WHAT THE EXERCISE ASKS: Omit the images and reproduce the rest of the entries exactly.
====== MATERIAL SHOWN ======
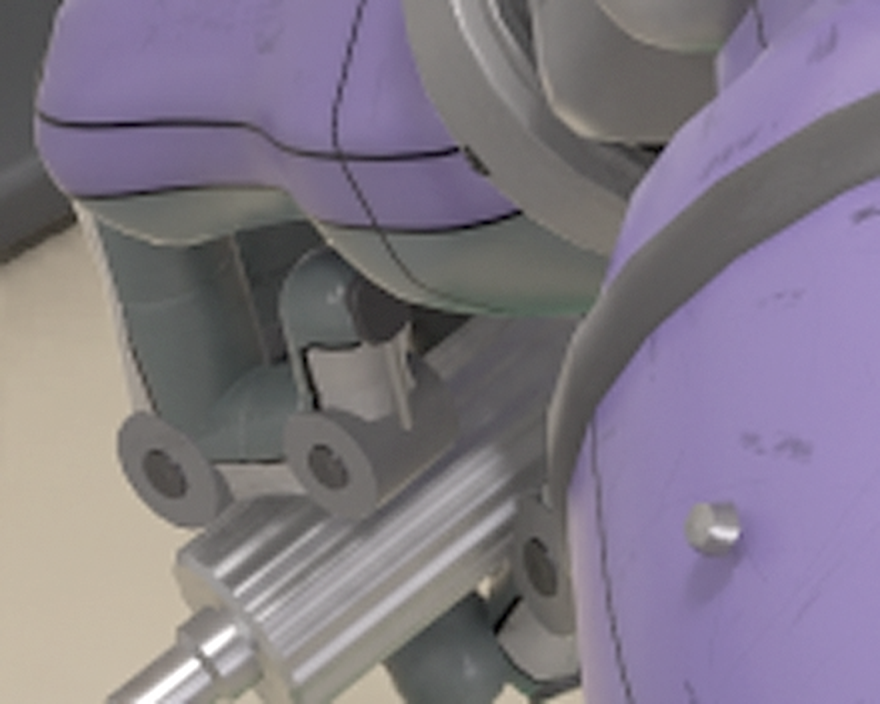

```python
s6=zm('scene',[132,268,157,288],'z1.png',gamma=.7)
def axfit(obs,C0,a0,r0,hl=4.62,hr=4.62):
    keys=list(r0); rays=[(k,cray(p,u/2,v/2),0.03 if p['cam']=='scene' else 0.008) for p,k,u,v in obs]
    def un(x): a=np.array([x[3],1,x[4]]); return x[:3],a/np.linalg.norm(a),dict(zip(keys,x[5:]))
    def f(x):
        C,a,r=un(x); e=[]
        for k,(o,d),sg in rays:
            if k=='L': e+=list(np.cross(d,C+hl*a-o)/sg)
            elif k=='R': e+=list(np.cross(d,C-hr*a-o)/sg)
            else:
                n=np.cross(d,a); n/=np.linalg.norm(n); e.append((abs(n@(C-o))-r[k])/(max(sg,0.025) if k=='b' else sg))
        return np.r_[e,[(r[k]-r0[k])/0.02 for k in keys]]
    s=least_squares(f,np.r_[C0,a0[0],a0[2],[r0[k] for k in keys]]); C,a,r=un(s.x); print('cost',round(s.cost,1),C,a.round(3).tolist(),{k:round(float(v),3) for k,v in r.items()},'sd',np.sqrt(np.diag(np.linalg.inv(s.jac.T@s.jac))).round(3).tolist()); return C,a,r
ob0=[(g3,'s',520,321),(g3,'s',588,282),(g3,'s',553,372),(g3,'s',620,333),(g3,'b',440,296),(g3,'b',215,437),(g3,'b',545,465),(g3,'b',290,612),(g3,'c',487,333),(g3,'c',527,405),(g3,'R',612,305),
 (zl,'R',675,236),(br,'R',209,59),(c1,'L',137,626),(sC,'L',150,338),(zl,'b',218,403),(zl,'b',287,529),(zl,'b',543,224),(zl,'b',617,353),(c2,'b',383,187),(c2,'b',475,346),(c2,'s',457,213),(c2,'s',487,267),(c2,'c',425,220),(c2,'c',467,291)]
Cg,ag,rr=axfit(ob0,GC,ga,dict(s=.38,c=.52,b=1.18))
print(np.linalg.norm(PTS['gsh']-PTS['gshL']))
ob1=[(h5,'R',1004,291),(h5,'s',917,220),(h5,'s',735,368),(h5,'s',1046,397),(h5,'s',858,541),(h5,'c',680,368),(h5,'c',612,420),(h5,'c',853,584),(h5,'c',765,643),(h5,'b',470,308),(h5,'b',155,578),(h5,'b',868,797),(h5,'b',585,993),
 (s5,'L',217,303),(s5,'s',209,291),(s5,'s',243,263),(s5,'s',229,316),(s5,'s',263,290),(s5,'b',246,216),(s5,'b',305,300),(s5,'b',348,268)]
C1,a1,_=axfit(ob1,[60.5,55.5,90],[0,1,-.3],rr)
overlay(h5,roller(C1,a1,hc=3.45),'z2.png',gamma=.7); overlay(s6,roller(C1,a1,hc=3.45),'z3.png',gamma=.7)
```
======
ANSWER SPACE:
```python
s6=zm('scene',[132,268,157,288],'z1.png',gamma=.7)
def axfit(obs,C0,a0,r0,hl=4.62,hr=4.62):
    keys=list(r0); rays=[(k,cray(p,u/2,v/2),0.03 if p['cam']=='scene' else 0.008) for p,k,u,v in obs]
    def un(x): a=np.array([x[3],1,x[4]]); return x[:3],a/np.linalg.norm(a),dict(zip(keys,x[5:]))
    def f(x):
        C,a,r=un(x); e=[]
        for k,(o,d),sg in rays:
            if k=='L': e+=list(np.cross(d,C+hl*a-o)/sg)
            elif k=='R': e+=list(np.cross(d,C-hr*a-o)/sg)
            else:
                n=np.cross(d,a); n/=np.linalg.norm(n); e.append((abs(n@(C-o))-r[k])/(max(sg,0.025) if k=='b' else sg))
        return np.r_[e,[(r[k]-r0[k])/0.02 for k in keys]]
    s=least_squares(f,np.r_[C0,a0[0],a0[2],[r0[k] for k in keys]]); C,a,r=un(s.x); print('cost',round(s.cost,1),C,a.round(3).tolist(),{k:round(float(v),3) for k,v in r.items()},'sd',np.sqrt(np.diag(np.linalg.inv(s.jac.T@s.jac))).round(3).tolist()); return C,a,r
ob0=[(g3,'s',520,321),(g3,'s',588,282),(g3,'s',553,372),(g3,'s',620,333),(g3,'b',440,296),(g3,'b',215,437),(g3,'b',545,465),(g3,'b',290,612),(g3,'c',487,333),(g3,'c',527,405),(g3,'R',612,305),
 (zl,'R',675,236),(br,'R',209,59),(c1,'L',137,626),(sC,'L',150,338),(zl,'b',218,403),(zl,'b',287,529),(zl,'b',543,224),(zl,'b',617,353),(c2,'b',383,187),(c2,'b',475,346),(c2,'s',457,213),(c2,'s',487,267),(c2,'c',425,220),(c2,'c',467,291)]
Cg,ag,rr=axfit(ob0,GC,ga,dict(s=.38,c=.52,b=1.18))
print(np.linalg.norm(PTS['gsh']-PTS['gshL']))
ob1=[(h5,'R',1004,291),(h5,'s',917,220),(h5,'s',735,368),(h5,'s',1046,397),(h5,'s',858,541),(h5,'c',680,368),(h5,'c',612,420),(h5,'c',853,584),(h5,'c',765,643),(h5,'b',470,308),(h5,'b',155,578),(h5,'b',868,797),(h5,'b',585,993),
 (s5,'L',217,303),(s5,'s',209,291),(s5,'s',243,263),(s5,'s',229,316),(s5,'s',263,290),(s5,'b',246,216),(s5,'b',305,300),(s5,'b',348,268)]
C1,a1,_=axfit(ob1,[60.5,55.5,90],[0,1,-.3],rr)
overlay(h5,roller(C1,a1,hc=3.45),'z2.png',gamma=.7); overlay(s6,roller(C1,a1,hc=3.45),'z3.png',gamma=.7)
```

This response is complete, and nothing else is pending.